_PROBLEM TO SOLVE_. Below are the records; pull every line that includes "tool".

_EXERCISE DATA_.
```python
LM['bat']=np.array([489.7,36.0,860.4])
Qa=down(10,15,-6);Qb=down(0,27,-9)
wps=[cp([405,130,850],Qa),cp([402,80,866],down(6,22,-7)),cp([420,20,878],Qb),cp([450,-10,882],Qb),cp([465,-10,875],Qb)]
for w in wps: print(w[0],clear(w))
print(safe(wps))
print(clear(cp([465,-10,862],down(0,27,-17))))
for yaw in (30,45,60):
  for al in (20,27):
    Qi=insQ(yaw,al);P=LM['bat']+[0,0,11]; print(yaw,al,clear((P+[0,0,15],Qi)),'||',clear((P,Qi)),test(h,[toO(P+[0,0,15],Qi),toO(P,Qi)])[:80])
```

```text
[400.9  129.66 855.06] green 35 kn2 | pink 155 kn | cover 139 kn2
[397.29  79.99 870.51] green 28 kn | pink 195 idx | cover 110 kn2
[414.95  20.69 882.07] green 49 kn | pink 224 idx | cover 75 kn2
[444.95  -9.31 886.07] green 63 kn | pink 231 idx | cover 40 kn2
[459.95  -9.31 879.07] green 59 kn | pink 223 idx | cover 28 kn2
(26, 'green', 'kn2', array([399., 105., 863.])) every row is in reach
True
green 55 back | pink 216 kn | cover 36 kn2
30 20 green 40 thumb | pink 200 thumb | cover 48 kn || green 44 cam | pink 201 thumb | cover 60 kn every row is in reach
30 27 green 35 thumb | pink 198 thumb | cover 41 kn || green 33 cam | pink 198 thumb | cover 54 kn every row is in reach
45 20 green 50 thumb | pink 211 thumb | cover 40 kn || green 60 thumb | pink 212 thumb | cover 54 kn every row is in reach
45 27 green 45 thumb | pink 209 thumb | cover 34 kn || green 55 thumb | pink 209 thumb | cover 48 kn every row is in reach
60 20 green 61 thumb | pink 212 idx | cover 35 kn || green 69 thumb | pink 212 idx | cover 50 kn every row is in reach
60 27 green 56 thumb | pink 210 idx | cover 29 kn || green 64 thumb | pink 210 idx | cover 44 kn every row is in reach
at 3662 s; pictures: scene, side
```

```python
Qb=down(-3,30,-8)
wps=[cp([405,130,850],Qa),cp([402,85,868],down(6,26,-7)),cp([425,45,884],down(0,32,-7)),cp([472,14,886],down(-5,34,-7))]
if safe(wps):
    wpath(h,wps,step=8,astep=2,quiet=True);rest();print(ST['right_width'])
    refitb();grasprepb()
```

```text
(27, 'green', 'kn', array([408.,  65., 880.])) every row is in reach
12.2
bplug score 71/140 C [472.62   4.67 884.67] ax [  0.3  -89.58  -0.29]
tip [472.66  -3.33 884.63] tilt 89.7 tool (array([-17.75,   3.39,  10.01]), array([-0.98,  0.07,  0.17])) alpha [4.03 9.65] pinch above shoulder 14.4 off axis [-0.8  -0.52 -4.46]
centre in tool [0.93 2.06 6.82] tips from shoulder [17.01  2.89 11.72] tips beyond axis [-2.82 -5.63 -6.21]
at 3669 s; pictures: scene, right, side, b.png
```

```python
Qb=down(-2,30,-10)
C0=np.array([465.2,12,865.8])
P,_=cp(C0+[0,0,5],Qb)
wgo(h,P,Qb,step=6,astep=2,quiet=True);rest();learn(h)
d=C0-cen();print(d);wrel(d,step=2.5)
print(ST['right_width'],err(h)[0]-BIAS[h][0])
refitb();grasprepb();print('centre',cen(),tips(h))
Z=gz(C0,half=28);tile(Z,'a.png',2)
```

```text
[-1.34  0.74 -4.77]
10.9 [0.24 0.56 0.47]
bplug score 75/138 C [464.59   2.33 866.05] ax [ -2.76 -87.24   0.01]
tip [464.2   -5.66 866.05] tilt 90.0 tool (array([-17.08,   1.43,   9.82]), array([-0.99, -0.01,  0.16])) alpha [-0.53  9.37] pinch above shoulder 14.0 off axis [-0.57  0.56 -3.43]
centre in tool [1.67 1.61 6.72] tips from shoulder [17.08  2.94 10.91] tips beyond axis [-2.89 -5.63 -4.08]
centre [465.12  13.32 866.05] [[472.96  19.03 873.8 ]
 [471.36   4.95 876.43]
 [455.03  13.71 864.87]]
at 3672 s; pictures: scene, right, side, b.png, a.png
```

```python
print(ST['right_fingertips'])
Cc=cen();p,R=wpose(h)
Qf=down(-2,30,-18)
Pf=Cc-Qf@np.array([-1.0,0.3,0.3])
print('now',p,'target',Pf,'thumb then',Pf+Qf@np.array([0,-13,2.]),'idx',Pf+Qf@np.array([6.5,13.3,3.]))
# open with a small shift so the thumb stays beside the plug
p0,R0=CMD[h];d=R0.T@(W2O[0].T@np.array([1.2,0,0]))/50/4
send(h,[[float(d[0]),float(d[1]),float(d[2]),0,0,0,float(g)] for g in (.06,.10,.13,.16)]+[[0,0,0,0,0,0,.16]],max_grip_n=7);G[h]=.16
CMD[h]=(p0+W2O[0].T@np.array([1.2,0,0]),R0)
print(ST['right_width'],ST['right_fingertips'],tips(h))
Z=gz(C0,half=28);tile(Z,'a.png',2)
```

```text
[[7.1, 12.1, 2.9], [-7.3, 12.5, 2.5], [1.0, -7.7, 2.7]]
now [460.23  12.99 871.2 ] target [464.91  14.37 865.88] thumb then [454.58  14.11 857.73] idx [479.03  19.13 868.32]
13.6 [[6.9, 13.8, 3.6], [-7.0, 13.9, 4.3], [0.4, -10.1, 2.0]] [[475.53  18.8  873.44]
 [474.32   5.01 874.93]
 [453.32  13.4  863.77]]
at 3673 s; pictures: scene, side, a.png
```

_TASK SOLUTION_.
tip [472.66  -3.33 884.63] tilt 89.7 tool (array([-17.75,   3.39,  10.01]), array([-0.98,  0.07,  0.17])) alpha [4.03 9.65] pinch above shoulder 14.4 off axis [-0.8  -0.52 -4.46]
centre in tool [0.93 2.06 6.82] tips from shoulder [17.01  2.89 11.72] tips beyond axis [-2.82 -5.63 -6.21]
tip [464.2   -5.66 866.05] tilt 90.0 tool (array([-17.08,   1.43,   9.82]), array([-0.99, -0.01,  0.16])) alpha [-0.53  9.37] pinch above shoulder 14.0 off axis [-0.57  0.56 -3.43]
centre in tool [1.67 1.61 6.72] tips from shoulder [17.08  2.94 10.91] tips beyond axis [-2.89 -5.63 -4.08]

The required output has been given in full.